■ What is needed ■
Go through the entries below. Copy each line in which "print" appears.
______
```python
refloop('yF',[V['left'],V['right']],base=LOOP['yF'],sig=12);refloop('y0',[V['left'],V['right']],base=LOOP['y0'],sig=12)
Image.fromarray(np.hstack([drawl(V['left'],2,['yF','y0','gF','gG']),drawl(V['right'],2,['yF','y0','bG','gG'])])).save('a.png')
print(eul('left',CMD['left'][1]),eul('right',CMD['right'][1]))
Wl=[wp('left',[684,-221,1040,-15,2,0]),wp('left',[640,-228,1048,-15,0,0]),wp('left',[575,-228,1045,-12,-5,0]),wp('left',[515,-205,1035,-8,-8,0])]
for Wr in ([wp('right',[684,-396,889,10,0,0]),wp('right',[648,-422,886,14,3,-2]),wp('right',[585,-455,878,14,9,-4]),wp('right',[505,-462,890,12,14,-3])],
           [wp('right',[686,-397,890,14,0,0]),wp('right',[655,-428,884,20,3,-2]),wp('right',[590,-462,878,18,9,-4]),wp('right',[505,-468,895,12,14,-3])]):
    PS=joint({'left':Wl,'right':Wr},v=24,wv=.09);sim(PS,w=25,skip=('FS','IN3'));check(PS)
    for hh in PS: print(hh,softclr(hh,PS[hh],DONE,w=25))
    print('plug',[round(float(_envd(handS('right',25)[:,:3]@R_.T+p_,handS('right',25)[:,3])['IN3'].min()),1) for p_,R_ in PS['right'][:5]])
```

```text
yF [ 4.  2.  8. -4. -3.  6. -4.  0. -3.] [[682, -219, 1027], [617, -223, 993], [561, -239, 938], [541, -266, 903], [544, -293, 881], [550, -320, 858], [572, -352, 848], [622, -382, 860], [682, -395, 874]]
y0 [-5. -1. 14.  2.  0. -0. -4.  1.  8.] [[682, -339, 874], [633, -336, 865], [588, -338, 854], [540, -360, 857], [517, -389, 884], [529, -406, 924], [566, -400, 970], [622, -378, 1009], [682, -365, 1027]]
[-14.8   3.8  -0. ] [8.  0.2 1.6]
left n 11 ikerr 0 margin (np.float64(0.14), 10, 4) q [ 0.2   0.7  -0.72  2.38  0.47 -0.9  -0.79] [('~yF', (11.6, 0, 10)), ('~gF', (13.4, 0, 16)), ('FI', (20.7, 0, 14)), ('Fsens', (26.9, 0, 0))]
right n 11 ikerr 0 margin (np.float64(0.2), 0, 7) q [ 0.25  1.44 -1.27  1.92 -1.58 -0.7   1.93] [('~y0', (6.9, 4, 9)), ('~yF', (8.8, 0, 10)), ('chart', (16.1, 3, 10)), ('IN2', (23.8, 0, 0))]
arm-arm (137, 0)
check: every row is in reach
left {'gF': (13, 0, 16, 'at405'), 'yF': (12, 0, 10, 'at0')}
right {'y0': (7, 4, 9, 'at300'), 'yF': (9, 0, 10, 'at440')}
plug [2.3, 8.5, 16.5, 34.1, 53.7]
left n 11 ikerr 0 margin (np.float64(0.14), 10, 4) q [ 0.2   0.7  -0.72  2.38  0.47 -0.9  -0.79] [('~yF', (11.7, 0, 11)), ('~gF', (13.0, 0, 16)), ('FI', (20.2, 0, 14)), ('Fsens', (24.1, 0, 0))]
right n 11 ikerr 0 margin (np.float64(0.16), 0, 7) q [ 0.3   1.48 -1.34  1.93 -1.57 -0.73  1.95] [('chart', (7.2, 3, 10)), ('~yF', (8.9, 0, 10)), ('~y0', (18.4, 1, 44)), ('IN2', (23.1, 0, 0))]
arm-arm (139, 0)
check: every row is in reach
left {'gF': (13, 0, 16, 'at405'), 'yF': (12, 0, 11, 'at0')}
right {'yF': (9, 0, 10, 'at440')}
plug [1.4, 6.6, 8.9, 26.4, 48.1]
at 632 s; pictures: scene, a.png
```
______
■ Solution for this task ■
print(eul('left',CMD['left'][1]),eul('right',CMD['right'][1]))
    for hh in PS: print(hh,softclr(hh,PS[hh],DONE,w=25))
    print('plug',[round(float(_envd(handS('right',25)[:,:3]@R_.T+p_,handS('right',25)[:,3])['IN3'].min()),1) for p_,R_ in PS['right'][:5]])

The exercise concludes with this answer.